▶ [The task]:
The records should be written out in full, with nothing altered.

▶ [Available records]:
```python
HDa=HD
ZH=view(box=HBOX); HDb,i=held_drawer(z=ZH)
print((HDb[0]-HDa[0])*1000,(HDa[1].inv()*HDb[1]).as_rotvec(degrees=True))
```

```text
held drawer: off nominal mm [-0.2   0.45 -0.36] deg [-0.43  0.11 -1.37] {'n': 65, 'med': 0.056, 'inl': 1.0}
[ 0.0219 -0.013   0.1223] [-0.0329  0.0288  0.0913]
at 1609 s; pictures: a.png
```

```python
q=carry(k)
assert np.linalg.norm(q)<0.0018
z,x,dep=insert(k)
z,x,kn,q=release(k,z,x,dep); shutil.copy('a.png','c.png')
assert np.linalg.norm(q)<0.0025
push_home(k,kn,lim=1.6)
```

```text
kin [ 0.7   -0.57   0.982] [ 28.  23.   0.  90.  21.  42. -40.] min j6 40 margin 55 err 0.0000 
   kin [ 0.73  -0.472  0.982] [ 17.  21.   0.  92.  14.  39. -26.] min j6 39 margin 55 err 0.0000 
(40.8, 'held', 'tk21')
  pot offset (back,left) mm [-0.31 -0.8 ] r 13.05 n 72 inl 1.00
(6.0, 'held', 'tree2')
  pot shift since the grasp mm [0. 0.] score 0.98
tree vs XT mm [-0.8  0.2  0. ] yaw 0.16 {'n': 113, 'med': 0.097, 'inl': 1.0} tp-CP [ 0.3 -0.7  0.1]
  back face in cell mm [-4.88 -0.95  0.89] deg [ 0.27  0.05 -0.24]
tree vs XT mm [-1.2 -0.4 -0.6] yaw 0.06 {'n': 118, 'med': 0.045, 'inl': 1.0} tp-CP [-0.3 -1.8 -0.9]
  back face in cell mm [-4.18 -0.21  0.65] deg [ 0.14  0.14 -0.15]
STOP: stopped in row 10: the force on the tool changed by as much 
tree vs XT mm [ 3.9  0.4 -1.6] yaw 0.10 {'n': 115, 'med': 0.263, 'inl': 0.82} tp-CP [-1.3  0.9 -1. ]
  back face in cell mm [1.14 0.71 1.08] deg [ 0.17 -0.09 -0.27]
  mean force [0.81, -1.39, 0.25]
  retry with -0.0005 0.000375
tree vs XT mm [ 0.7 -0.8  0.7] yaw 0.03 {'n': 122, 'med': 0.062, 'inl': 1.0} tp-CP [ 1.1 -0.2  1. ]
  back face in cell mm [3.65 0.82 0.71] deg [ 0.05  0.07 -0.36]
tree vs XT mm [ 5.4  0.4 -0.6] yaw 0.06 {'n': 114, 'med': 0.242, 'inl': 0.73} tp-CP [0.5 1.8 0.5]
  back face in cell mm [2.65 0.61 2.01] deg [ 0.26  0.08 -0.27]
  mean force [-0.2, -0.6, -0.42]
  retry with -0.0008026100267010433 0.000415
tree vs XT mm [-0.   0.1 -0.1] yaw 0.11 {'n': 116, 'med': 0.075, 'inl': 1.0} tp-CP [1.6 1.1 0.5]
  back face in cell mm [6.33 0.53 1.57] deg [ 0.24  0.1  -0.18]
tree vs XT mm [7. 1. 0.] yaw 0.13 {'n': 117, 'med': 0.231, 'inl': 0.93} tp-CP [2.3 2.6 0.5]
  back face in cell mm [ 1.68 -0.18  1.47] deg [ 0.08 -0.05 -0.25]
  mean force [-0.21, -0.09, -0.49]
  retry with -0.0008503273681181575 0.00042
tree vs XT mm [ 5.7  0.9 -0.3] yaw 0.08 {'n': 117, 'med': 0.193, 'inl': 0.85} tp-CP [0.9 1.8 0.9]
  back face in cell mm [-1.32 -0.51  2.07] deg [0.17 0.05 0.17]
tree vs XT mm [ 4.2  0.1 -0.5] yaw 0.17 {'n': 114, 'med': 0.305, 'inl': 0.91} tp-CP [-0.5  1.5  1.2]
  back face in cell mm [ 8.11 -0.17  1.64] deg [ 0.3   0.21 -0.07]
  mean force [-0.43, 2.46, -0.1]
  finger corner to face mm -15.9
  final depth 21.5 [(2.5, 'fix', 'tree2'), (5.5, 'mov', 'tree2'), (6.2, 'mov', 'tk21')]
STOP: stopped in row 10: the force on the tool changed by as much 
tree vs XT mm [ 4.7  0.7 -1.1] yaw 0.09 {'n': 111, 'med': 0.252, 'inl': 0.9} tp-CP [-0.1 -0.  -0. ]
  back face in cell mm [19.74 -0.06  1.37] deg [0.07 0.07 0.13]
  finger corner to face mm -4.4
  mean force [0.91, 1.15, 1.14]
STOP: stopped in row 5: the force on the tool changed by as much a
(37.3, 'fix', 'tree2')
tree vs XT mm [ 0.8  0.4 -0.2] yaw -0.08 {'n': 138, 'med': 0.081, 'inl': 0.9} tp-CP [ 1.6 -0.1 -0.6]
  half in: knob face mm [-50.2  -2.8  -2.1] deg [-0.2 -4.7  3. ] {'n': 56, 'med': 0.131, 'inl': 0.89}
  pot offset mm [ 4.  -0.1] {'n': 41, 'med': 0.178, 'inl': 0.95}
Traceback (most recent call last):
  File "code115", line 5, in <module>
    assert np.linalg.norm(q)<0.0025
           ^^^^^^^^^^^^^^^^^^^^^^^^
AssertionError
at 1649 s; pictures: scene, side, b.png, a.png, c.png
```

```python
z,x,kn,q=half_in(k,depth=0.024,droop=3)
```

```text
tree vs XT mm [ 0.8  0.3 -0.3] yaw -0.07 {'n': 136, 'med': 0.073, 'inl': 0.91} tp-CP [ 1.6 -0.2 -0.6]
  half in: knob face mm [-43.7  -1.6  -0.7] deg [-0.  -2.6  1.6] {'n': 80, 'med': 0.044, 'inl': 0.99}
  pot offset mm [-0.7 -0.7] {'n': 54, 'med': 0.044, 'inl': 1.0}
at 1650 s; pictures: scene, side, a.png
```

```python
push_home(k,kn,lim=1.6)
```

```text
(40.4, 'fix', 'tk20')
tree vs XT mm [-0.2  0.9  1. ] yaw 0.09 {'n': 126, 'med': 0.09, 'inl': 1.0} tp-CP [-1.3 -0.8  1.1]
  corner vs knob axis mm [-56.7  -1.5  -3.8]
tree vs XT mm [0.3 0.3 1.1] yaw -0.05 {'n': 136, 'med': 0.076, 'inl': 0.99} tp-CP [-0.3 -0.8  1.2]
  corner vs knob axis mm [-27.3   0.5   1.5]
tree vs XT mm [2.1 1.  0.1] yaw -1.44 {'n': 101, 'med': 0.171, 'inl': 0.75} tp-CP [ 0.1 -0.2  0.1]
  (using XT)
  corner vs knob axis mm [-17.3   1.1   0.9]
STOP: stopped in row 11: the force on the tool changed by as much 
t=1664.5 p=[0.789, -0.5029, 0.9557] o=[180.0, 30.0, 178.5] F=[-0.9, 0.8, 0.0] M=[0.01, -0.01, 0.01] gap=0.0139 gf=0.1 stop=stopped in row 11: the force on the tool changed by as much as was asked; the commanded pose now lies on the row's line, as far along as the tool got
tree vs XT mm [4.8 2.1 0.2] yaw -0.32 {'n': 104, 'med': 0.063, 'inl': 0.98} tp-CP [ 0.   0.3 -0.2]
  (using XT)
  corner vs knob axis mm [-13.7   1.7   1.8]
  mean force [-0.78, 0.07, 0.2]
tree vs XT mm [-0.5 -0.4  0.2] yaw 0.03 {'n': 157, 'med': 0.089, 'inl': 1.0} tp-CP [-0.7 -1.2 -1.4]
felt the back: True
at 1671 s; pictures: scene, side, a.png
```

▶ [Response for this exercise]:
```python
HDa=HD
ZH=view(box=HBOX); HDb,i=held_drawer(z=ZH)
print((HDb[0]-HDa[0])*1000,(HDa[1].inv()*HDb[1]).as_rotvec(degrees=True))
```

```text
held drawer: off nominal mm [-0.2   0.45 -0.36] deg [-0.43  0.11 -1.37] {'n': 65, 'med': 0.056, 'inl': 1.0}
[ 0.0219 -0.013   0.1223] [-0.0329  0.0288  0.0913]
at 1609 s; pictures: a.png
```

```python
q=carry(k)
assert np.linalg.norm(q)<0.0018
z,x,dep=insert(k)
z,x,kn,q=release(k,z,x,dep); shutil.copy('a.png','c.png')
assert np.linalg.norm(q)<0.0025
push_home(k,kn,lim=1.6)
```

```text
kin [ 0.7   -0.57   0.982] [ 28.  23.   0.  90.  21.  42. -40.] min j6 40 margin 55 err 0.0000 
   kin [ 0.73  -0.472  0.982] [ 17.  21.   0.  92.  14.  39. -26.] min j6 39 margin 55 err 0.0000 
(40.8, 'held', 'tk21')
  pot offset (back,left) mm [-0.31 -0.8 ] r 13.05 n 72 inl 1.00
(6.0, 'held', 'tree2')
  pot shift since the grasp mm [0. 0.] score 0.98
tree vs XT mm [-0.8  0.2  0. ] yaw 0.16 {'n': 113, 'med': 0.097, 'inl': 1.0} tp-CP [ 0.3 -0.7  0.1]
  back face in cell mm [-4.88 -0.95  0.89] deg [ 0.27  0.05 -0.24]
tree vs XT mm [-1.2 -0.4 -0.6] yaw 0.06 {'n': 118, 'med': 0.045, 'inl': 1.0} tp-CP [-0.3 -1.8 -0.9]
  back face in cell mm [-4.18 -0.21  0.65] deg [ 0.14  0.14 -0.15]
STOP: stopped in row 10: the force on the tool changed by as much 
tree vs XT mm [ 3.9  0.4 -1.6] yaw 0.10 {'n': 115, 'med': 0.263, 'inl': 0.82} tp-CP [-1.3  0.9 -1. ]
  back face in cell mm [1.14 0.71 1.08] deg [ 0.17 -0.09 -0.27]
  mean force [0.81, -1.39, 0.25]
  retry with -0.0005 0.000375
tree vs XT mm [ 0.7 -0.8  0.7] yaw 0.03 {'n': 122, 'med': 0.062, 'inl': 1.0} tp-CP [ 1.1 -0.2  1. ]
  back face in cell mm [3.65 0.82 0.71] deg [ 0.05  0.07 -0.36]
tree vs XT mm [ 5.4  0.4 -0.6] yaw 0.06 {'n': 114, 'med': 0.242, 'inl': 0.73} tp-CP [0.5 1.8 0.5]
  back face in cell mm [2.65 0.61 2.01] deg [ 0.26  0.08 -0.27]
  mean force [-0.2, -0.6, -0.42]
  retry with -0.0008026100267010433 0.000415
tree vs XT mm [-0.   0.1 -0.1] yaw 0.11 {'n': 116, 'med': 0.075, 'inl': 1.0} tp-CP [1.6 1.1 0.5]
  back face in cell mm [6.33 0.53 1.57] deg [ 0.24  0.1  -0.18]
tree vs XT mm [7. 1. 0.] yaw 0.13 {'n': 117, 'med': 0.231, 'inl': 0.93} tp-CP [2.3 2.6 0.5]
  back face in cell mm [ 1.68 -0.18  1.47] deg [ 0.08 -0.05 -0.25]
  mean force [-0.21, -0.09, -0.49]
  retry with -0.0008503273681181575 0.00042
tree vs XT mm [ 5.7  0.9 -0.3] yaw 0.08 {'n': 117, 'med': 0.193, 'inl': 0.85} tp-CP [0.9 1.8 0.9]
  back face in cell mm [-1.32 -0.51  2.07] deg [0.17 0.05 0.17]
tree vs XT mm [ 4.2  0.1 -0.5] yaw 0.17 {'n': 114, 'med': 0.305, 'inl': 0.91} tp-CP [-0.5  1.5  1.2]
  back face in cell mm [ 8.11 -0.17  1.64] deg [ 0.3   0.21 -0.07]
  mean force [-0.43, 2.46, -0.1]
  finger corner to face mm -15.9
  final depth 21.5 [(2.5, 'fix', 'tree2'), (5.5, 'mov', 'tree2'), (6.2, 'mov', 'tk21')]
STOP: stopped in row 10: the force on the tool changed by as much 
tree vs XT mm [ 4.7  0.7 -1.1] yaw 0.09 {'n': 111, 'med': 0.252, 'inl': 0.9} tp-CP [-0.1 -0.  -0. ]
  back face in cell mm [19.74 -0.06  1.37] deg [0.07 0.07 0.13]
  finger corner to face mm -4.4
  mean force [0.91, 1.15, 1.14]
STOP: stopped in row 5: the force on the tool changed by as much a
(37.3, 'fix', 'tree2')
tree vs XT mm [ 0.8  0.4 -0.2] yaw -0.08 {'n': 138, 'med': 0.081, 'inl': 0.9} tp-CP [ 1.6 -0.1 -0.6]
  half in: knob face mm [-50.2  -2.8  -2.1] deg [-0.2 -4.7  3. ] {'n': 56, 'med': 0.131, 'inl': 0.89}
  pot offset mm [ 4.  -0.1] {'n': 41, 'med': 0.178, 'inl': 0.95}
Traceback (most recent call last):
  File "code115", line 5, in <module>
    assert np.linalg.norm(q)<0.0025
           ^^^^^^^^^^^^^^^^^^^^^^^^
AssertionError
at 1649 s; pictures: scene, side, b.png, a.png, c.png
```

```python
z,x,kn,q=half_in(k,depth=0.024,droop=3)
```

```text
tree vs XT mm [ 0.8  0.3 -0.3] yaw -0.07 {'n': 136, 'med': 0.073, 'inl': 0.91} tp-CP [ 1.6 -0.2 -0.6]
  half in: knob face mm [-43.7  -1.6  -0.7] deg [-0.  -2.6  1.6] {'n': 80, 'med': 0.044, 'inl': 0.99}
  pot offset mm [-0.7 -0.7] {'n': 54, 'med': 0.044, 'inl': 1.0}
at 1650 s; pictures: scene, side, a.png
```

```python
push_home(k,kn,lim=1.6)
```

```text
(40.4, 'fix', 'tk20')
tree vs XT mm [-0.2  0.9  1. ] yaw 0.09 {'n': 126, 'med': 0.09, 'inl': 1.0} tp-CP [-1.3 -0.8  1.1]
  corner vs knob axis mm [-56.7  -1.5  -3.8]
tree vs XT mm [0.3 0.3 1.1] yaw -0.05 {'n': 136, 'med': 0.076, 'inl': 0.99} tp-CP [-0.3 -0.8  1.2]
  corner vs knob axis mm [-27.3   0.5   1.5]
tree vs XT mm [2.1 1.  0.1] yaw -1.44 {'n': 101, 'med': 0.171, 'inl': 0.75} tp-CP [ 0.1 -0.2  0.1]
  (using XT)
  corner vs knob axis mm [-17.3   1.1   0.9]
STOP: stopped in row 11: the force on the tool changed by as much 
t=1664.5 p=[0.789, -0.5029, 0.9557] o=[180.0, 30.0, 178.5] F=[-0.9, 0.8, 0.0] M=[0.01, -0.01, 0.01] gap=0.0139 gf=0.1 stop=stopped in row 11: the force on the tool changed by as much as was asked; the commanded pose now lies on the row's line, as far along as the tool got
tree vs XT mm [4.8 2.1 0.2] yaw -0.32 {'n': 104, 'med': 0.063, 'inl': 0.98} tp-CP [ 0.   0.3 -0.2]
  (using XT)
  corner vs knob axis mm [-13.7   1.7   1.8]
  mean force [-0.78, 0.07, 0.2]
tree vs XT mm [-0.5 -0.4  0.2] yaw 0.03 {'n': 157, 'med': 0.089, 'inl': 1.0} tp-CP [-0.7 -1.2 -1.4]
felt the back: True
at 1671 s; pictures: scene, side, a.png
```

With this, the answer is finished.